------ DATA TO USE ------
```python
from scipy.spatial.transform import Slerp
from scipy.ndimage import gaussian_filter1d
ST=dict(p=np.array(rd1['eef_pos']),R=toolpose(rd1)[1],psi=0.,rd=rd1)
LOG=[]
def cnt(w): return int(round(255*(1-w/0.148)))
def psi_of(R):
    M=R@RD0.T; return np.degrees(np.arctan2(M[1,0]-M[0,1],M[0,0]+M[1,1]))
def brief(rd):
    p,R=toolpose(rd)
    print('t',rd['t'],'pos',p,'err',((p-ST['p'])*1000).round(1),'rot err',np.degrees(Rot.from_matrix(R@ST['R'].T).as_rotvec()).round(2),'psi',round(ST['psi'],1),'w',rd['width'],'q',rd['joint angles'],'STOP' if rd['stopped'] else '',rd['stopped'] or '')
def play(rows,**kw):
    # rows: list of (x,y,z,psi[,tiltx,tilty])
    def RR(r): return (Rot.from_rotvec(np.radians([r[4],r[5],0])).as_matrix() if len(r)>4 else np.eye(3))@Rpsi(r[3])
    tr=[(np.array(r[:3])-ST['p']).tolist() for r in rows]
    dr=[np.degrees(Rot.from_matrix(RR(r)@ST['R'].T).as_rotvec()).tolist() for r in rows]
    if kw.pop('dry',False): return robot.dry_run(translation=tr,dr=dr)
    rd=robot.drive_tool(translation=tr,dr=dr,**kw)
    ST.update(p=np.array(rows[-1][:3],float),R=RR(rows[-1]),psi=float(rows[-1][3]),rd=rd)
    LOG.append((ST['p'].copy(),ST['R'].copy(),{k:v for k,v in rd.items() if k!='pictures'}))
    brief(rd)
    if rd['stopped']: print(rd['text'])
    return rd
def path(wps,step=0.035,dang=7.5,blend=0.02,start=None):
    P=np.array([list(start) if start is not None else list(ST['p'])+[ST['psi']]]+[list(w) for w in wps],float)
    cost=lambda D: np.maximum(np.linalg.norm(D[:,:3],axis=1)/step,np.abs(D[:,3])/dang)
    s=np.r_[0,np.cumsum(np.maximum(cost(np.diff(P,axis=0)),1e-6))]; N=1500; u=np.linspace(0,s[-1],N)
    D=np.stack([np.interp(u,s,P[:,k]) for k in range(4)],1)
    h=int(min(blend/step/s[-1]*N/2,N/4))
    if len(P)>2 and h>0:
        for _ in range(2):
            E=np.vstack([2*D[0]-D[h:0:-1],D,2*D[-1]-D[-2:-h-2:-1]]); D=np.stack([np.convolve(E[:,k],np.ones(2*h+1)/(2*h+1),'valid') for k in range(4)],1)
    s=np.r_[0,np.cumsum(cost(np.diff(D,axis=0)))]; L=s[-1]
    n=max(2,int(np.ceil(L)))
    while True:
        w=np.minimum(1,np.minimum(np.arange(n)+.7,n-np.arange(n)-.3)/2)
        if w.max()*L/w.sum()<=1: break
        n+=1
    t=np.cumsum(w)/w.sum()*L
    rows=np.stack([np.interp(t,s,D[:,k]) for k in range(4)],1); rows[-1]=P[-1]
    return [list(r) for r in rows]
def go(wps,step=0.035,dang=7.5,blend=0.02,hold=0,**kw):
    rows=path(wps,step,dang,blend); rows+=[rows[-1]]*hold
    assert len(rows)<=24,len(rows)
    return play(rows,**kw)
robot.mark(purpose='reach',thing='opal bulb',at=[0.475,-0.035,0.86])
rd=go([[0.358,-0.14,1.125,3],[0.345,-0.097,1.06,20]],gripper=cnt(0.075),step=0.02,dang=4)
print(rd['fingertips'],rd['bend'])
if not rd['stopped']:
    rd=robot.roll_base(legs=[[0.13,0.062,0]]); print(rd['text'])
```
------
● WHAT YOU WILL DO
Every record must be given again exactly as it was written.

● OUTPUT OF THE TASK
```python
from scipy.spatial.transform import Slerp
from scipy.ndimage import gaussian_filter1d
ST=dict(p=np.array(rd1['eef_pos']),R=toolpose(rd1)[1],psi=0.,rd=rd1)
LOG=[]
def cnt(w): return int(round(255*(1-w/0.148)))
def psi_of(R):
    M=R@RD0.T; return np.degrees(np.arctan2(M[1,0]-M[0,1],M[0,0]+M[1,1]))
def brief(rd):
    p,R=toolpose(rd)
    print('t',rd['t'],'pos',p,'err',((p-ST['p'])*1000).round(1),'rot err',np.degrees(Rot.from_matrix(R@ST['R'].T).as_rotvec()).round(2),'psi',round(ST['psi'],1),'w',rd['width'],'q',rd['joint angles'],'STOP' if rd['stopped'] else '',rd['stopped'] or '')
def play(rows,**kw):
    # rows: list of (x,y,z,psi[,tiltx,tilty])
    def RR(r): return (Rot.from_rotvec(np.radians([r[4],r[5],0])).as_matrix() if len(r)>4 else np.eye(3))@Rpsi(r[3])
    tr=[(np.array(r[:3])-ST['p']).tolist() for r in rows]
    dr=[np.degrees(Rot.from_matrix(RR(r)@ST['R'].T).as_rotvec()).tolist() for r in rows]
    if kw.pop('dry',False): return robot.dry_run(translation=tr,dr=dr)
    rd=robot.drive_tool(translation=tr,dr=dr,**kw)
    ST.update(p=np.array(rows[-1][:3],float),R=RR(rows[-1]),psi=float(rows[-1][3]),rd=rd)
    LOG.append((ST['p'].copy(),ST['R'].copy(),{k:v for k,v in rd.items() if k!='pictures'}))
    brief(rd)
    if rd['stopped']: print(rd['text'])
    return rd
def path(wps,step=0.035,dang=7.5,blend=0.02,start=None):
    P=np.array([list(start) if start is not None else list(ST['p'])+[ST['psi']]]+[list(w) for w in wps],float)
    cost=lambda D: np.maximum(np.linalg.norm(D[:,:3],axis=1)/step,np.abs(D[:,3])/dang)
    s=np.r_[0,np.cumsum(np.maximum(cost(np.diff(P,axis=0)),1e-6))]; N=1500; u=np.linspace(0,s[-1],N)
    D=np.stack([np.interp(u,s,P[:,k]) for k in range(4)],1)
    h=int(min(blend/step/s[-1]*N/2,N/4))
    if len(P)>2 and h>0:
        for _ in range(2):
            E=np.vstack([2*D[0]-D[h:0:-1],D,2*D[-1]-D[-2:-h-2:-1]]); D=np.stack([np.convolve(E[:,k],np.ones(2*h+1)/(2*h+1),'valid') for k in range(4)],1)
    s=np.r_[0,np.cumsum(cost(np.diff(D,axis=0)))]; L=s[-1]
    n=max(2,int(np.ceil(L)))
    while True:
        w=np.minimum(1,np.minimum(np.arange(n)+.7,n-np.arange(n)-.3)/2)
        if w.max()*L/w.sum()<=1: break
        n+=1
    t=np.cumsum(w)/w.sum()*L
    rows=np.stack([np.interp(t,s,D[:,k]) for k in range(4)],1); rows[-1]=P[-1]
    return [list(r) for r in rows]
def go(wps,step=0.035,dang=7.5,blend=0.02,hold=0,**kw):
    rows=path(wps,step,dang,blend); rows+=[rows[-1]]*hold
    assert len(rows)<=24,len(rows)
    return play(rows,**kw)
robot.mark(purpose='reach',thing='opal bulb',at=[0.475,-0.035,0.86])
rd=go([[0.358,-0.14,1.125,3],[0.345,-0.097,1.06,20]],gripper=cnt(0.075),step=0.02,dang=4)
print(rd['fingertips'],rd['bend'])
if not rd['stopped']:
    rd=robot.roll_base(legs=[[0.13,0.062,0]]); print(rd['text'])
```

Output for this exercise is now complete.